From The TimesJanuary 19, 2008
BHP dampens hopes of an increase in its £70bn offer for rival Rio TintoDavid Robertson in Perth
BHP Billiton, the world’s largest miner, is unlikely to raise its £70 billion bid for Rio Tinto and may even walk away from the deal as stock markets and the global economy continue to sour.
Senior industry sources insist that BHP has no appetite to sweeten its three-for-one share offer for its rival and may choose to take a break of up to 12 months from a deal that would create the largest company listed in Britain.
Rumours circulated the Australian stock market yesterday suggesting that BHP would make an improved offer on Monday. There was talk that BHP would offer 3.58 shares, plus a 600p-a-share cash bonus, to Rio investors.
BHP’s share price rose rose 29p to £13.78 in London, where shares in Rio Tinto also increased, by 221p to £47.
However, Marius Kloppers, the BHP chief executive, is thought to be dampening expectation that he will offer more than the deal put to Rio in November. Industry insiders also revealed that there was almost no chance of an improved offer next week because the BHP board had not met to discuss the subject.
The Takeover Panel has given BHP until February 6 to make a formal bid or walk away from the deal for at least six months.
BHP is understood to be considering two strategies. The company could make a hostile bid by taking its formal offer at three-for-one directly to Rio shareholders.

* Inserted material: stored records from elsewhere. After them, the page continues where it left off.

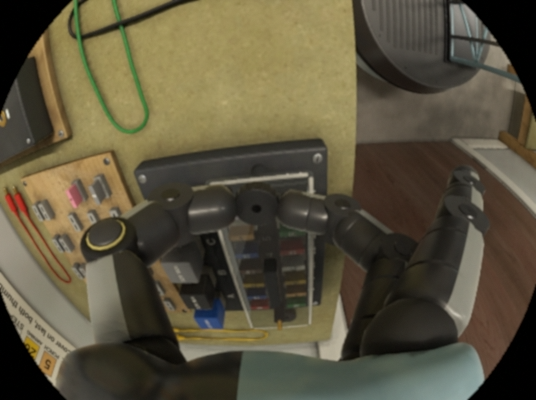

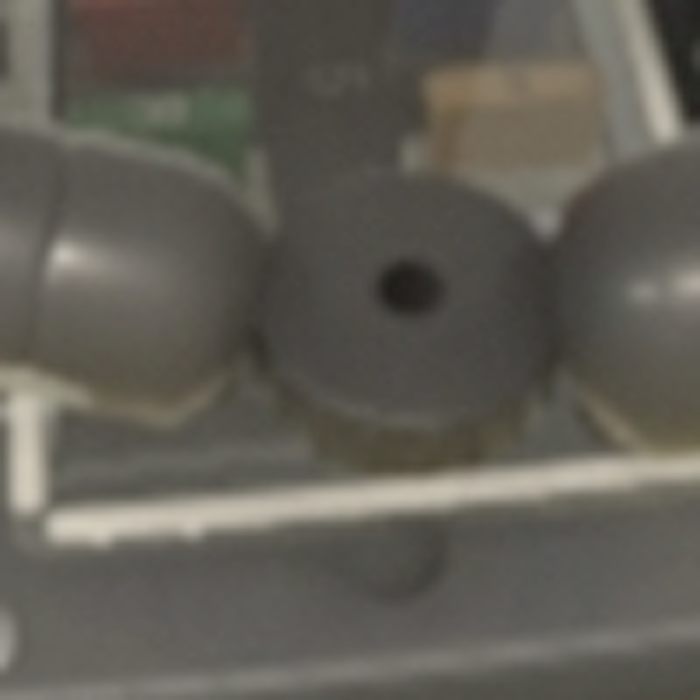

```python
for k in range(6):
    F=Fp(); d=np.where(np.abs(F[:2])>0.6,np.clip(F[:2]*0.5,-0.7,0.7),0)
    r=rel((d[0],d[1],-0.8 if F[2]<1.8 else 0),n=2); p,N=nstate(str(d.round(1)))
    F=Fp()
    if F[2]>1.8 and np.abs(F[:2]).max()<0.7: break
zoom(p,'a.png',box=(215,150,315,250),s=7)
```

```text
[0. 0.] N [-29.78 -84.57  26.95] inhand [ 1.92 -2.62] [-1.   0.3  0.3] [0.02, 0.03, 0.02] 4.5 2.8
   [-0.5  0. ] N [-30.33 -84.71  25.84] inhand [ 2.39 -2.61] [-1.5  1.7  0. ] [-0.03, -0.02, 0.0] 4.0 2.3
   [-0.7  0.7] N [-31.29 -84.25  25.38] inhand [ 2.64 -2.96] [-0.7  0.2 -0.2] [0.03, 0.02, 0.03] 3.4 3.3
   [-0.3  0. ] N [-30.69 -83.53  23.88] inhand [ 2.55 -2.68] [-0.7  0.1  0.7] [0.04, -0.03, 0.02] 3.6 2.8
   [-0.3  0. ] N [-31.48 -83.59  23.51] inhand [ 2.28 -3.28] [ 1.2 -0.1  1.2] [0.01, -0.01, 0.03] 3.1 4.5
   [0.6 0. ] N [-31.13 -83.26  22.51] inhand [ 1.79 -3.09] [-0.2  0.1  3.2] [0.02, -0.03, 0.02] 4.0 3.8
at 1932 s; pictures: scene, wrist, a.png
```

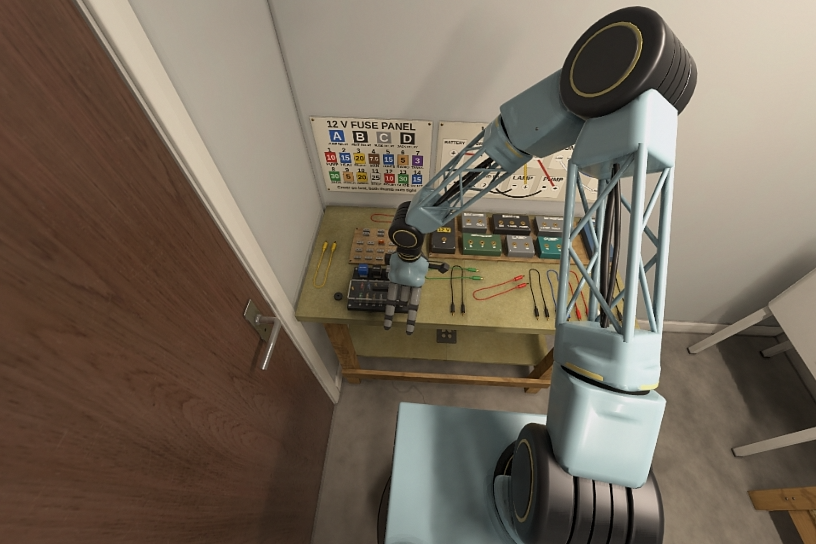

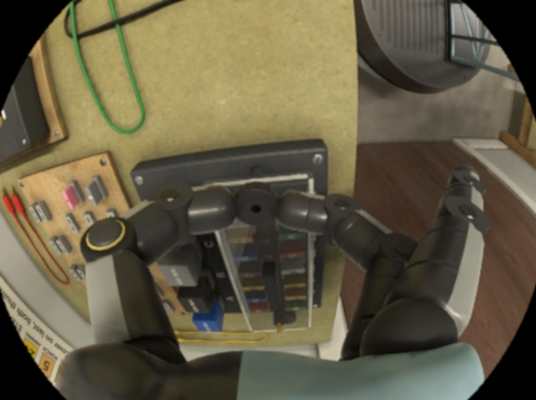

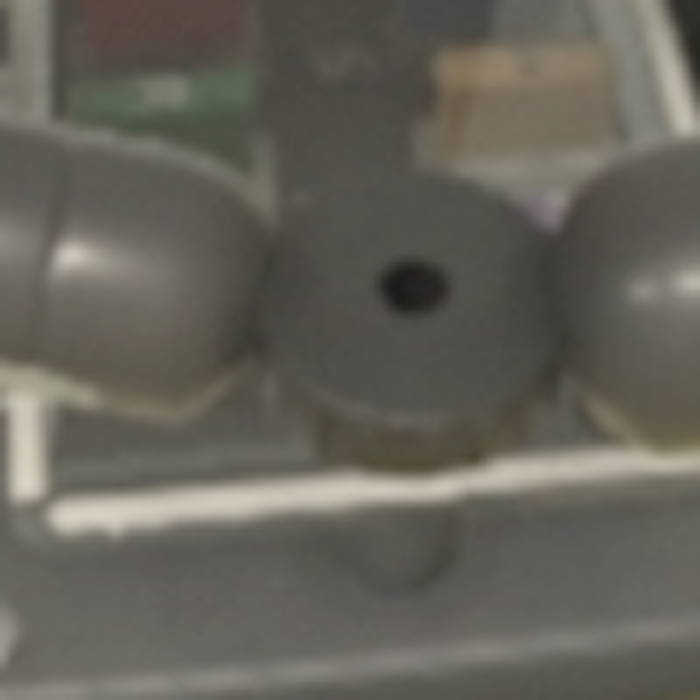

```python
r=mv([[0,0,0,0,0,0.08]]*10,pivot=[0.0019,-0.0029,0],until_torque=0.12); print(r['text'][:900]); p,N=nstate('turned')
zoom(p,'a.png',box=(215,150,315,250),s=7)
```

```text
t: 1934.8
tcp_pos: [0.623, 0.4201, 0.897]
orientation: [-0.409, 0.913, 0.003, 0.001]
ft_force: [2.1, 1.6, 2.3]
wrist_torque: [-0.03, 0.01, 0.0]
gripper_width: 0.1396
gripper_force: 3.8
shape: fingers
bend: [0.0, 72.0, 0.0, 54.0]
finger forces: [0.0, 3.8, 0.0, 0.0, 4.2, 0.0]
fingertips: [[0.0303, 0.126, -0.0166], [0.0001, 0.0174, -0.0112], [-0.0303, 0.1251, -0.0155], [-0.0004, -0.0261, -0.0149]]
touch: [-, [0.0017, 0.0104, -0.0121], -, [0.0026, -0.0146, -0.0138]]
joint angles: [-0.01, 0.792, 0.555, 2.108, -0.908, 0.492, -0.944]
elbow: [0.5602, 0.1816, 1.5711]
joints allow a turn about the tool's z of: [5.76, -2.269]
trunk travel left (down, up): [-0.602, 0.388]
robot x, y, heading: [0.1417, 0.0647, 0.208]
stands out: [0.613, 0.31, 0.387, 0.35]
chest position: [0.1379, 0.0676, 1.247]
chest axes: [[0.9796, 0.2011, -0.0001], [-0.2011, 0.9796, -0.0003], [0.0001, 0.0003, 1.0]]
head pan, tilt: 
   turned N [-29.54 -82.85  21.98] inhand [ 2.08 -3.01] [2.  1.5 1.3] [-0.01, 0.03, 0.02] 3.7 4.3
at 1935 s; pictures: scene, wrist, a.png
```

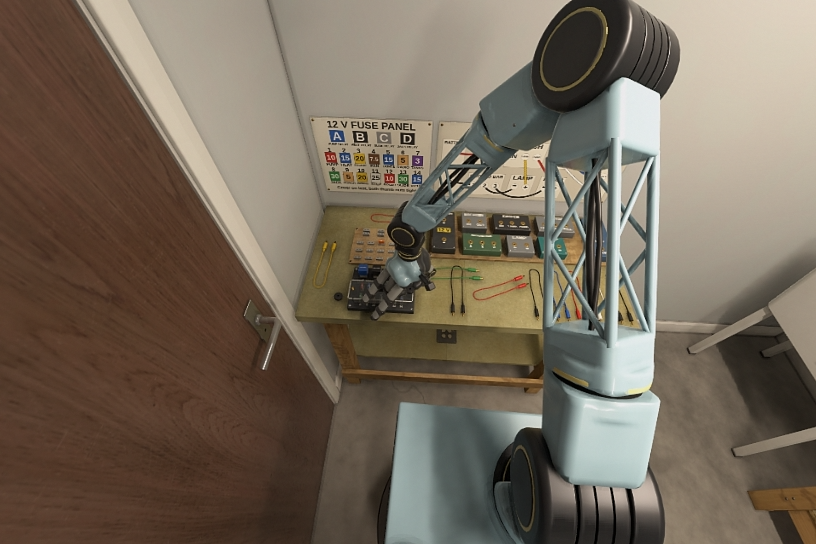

The looming recession in the United States and Europe could harm mining companies, so Rio shareholders might find the BHP offer more tempting in a few months. A deal with BHP would give Rio’s shareholders a way to potentially limit their exposure to a recession by giving them a stake in a much larger company, with a projected market capitalisation of more than £150 billion.
Rio shareholders could also view BHP’s exposure to the oil industry as attractive at a time when oil prices remain high but metal prices may have peaked.

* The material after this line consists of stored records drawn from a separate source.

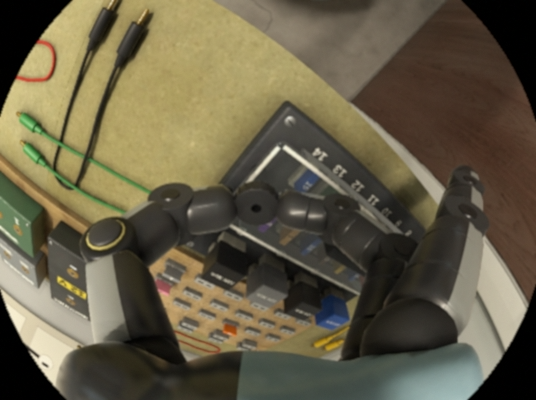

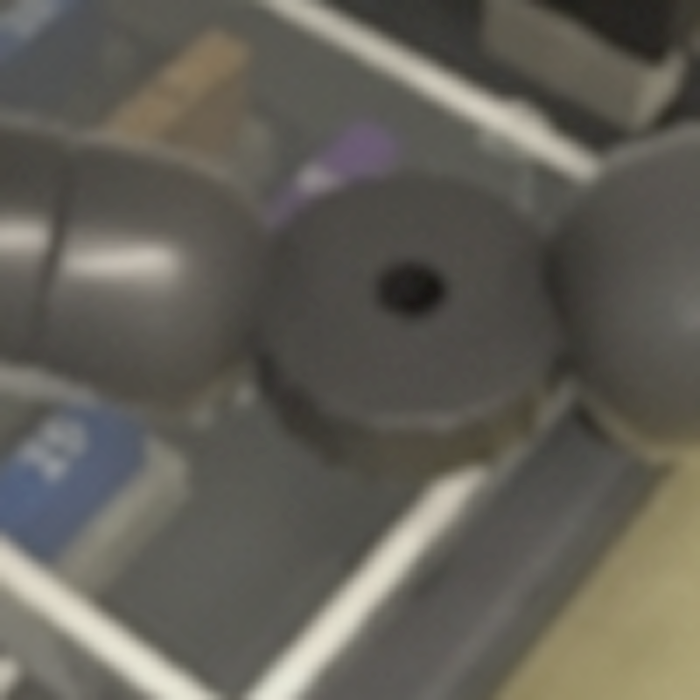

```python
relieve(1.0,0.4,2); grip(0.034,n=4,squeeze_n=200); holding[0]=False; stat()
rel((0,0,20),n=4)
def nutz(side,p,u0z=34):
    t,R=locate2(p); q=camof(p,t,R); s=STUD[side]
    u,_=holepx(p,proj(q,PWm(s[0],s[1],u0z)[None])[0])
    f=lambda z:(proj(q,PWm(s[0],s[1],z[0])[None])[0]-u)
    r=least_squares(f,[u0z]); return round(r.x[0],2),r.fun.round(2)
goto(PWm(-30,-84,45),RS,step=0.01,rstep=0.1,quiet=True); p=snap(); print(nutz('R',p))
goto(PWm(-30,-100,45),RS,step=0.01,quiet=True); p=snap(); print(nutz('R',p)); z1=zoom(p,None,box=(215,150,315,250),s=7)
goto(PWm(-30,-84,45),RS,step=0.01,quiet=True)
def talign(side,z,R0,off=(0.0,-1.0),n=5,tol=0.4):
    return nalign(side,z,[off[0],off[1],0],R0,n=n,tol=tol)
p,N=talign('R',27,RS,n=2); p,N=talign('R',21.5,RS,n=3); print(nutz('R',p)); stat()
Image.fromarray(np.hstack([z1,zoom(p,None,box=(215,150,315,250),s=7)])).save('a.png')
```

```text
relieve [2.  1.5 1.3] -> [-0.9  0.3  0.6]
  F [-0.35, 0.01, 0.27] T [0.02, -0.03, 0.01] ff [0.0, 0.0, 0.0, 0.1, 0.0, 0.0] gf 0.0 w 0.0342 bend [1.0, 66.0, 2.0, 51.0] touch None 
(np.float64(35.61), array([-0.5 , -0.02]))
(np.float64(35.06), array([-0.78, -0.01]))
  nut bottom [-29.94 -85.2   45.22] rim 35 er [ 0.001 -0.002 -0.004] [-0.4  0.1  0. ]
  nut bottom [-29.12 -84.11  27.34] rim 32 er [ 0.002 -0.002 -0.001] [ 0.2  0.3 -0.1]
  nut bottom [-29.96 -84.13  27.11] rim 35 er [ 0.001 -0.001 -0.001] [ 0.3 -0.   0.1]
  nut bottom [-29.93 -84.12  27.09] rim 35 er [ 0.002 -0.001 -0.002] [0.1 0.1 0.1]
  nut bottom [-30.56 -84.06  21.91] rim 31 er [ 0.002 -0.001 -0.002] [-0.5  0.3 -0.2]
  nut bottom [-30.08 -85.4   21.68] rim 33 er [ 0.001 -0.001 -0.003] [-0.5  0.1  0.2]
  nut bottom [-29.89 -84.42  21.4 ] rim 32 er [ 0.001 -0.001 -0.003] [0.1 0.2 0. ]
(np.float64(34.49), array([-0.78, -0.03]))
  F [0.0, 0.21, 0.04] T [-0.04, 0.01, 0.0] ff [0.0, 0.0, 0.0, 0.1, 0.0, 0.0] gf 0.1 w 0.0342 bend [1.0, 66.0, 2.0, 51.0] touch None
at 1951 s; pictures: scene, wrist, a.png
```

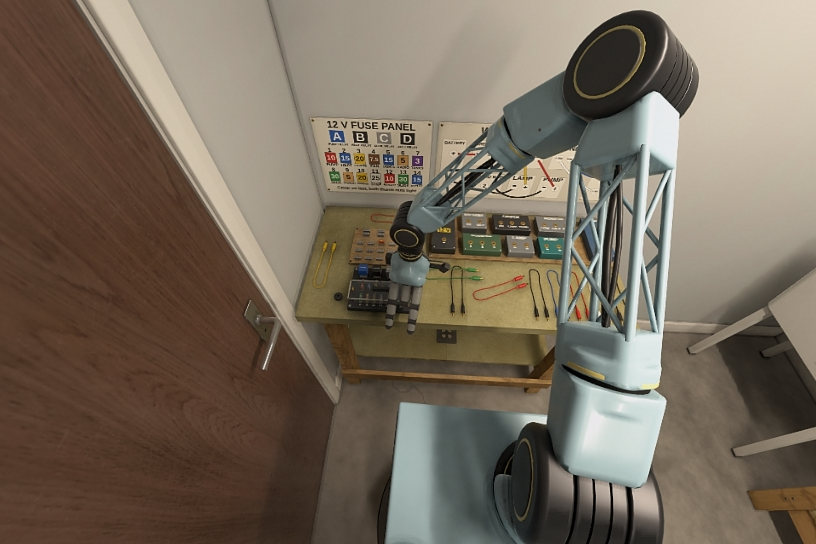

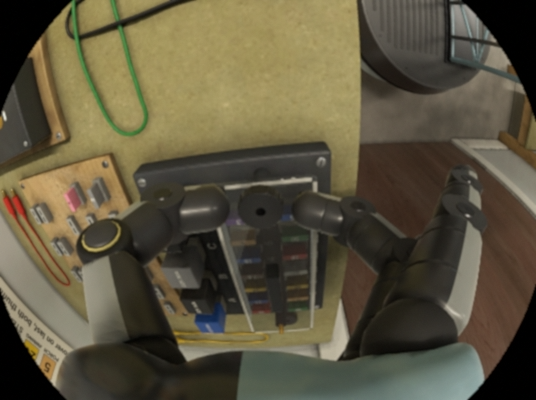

If BHP were to formalise the deal, it would be considered a hostile bid, which would complicate the process and remove some of the potential benefits.
The second strategy that BHP could employ is to walk away until later in the year. This would allow the company to retain cordial relations with its Anglo-Australian rival.

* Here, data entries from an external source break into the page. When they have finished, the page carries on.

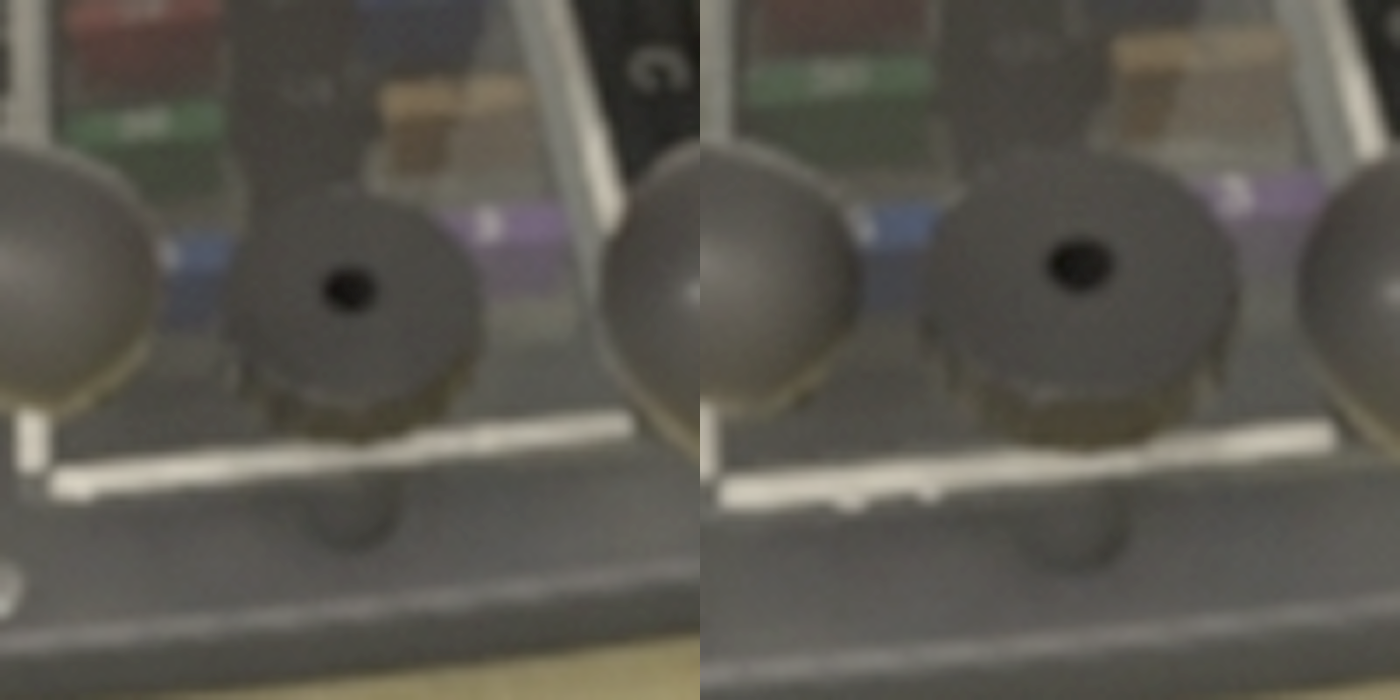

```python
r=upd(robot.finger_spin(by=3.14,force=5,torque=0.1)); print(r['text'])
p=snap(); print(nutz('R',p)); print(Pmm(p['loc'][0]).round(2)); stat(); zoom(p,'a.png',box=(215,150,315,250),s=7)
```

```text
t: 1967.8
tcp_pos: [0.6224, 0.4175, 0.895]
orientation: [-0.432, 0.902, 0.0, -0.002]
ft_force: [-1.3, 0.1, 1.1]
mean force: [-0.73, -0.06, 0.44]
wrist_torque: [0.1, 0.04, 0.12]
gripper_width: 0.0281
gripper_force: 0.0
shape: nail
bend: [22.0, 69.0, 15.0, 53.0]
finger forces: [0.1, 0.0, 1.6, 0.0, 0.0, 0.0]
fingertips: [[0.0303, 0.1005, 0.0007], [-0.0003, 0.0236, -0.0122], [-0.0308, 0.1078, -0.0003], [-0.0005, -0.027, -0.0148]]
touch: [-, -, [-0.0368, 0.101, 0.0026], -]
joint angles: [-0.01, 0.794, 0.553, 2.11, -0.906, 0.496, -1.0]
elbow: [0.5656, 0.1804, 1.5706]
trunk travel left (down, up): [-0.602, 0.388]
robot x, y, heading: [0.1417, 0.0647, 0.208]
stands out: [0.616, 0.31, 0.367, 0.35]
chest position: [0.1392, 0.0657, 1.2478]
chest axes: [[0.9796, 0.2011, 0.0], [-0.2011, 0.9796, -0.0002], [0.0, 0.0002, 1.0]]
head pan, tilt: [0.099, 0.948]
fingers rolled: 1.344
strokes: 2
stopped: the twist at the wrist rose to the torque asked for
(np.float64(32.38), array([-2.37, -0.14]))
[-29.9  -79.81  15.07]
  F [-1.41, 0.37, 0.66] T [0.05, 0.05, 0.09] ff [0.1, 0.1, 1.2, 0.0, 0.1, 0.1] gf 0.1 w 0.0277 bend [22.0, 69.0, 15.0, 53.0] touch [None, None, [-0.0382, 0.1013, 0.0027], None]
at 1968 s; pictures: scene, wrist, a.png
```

BHP declined to comment yesterday, while Tom Albanese, the chief executive of Rio, reiterated his belief that the three-for-one share offer undervalued his company.
Mr Albanese also presented a more bullish assessment of the mining sector’s prospects this year. He said that a recession in America would have a limited impact on China, which has driven demand for metals for the past five years.
He predicted that a 3 per cent drop in US GDP would knock less than 1 per cent off China’s continuing strong growth.
“Five years ago the Chinese economy was entirely dependent on the US economy but now it is nowhere near as reliant,” Mr Albanese said. “If there is a recession in the US it will not impact the Chinese economy as it would have in the past. That will continue to mean strong GDP growth in China and strong demand for metals.”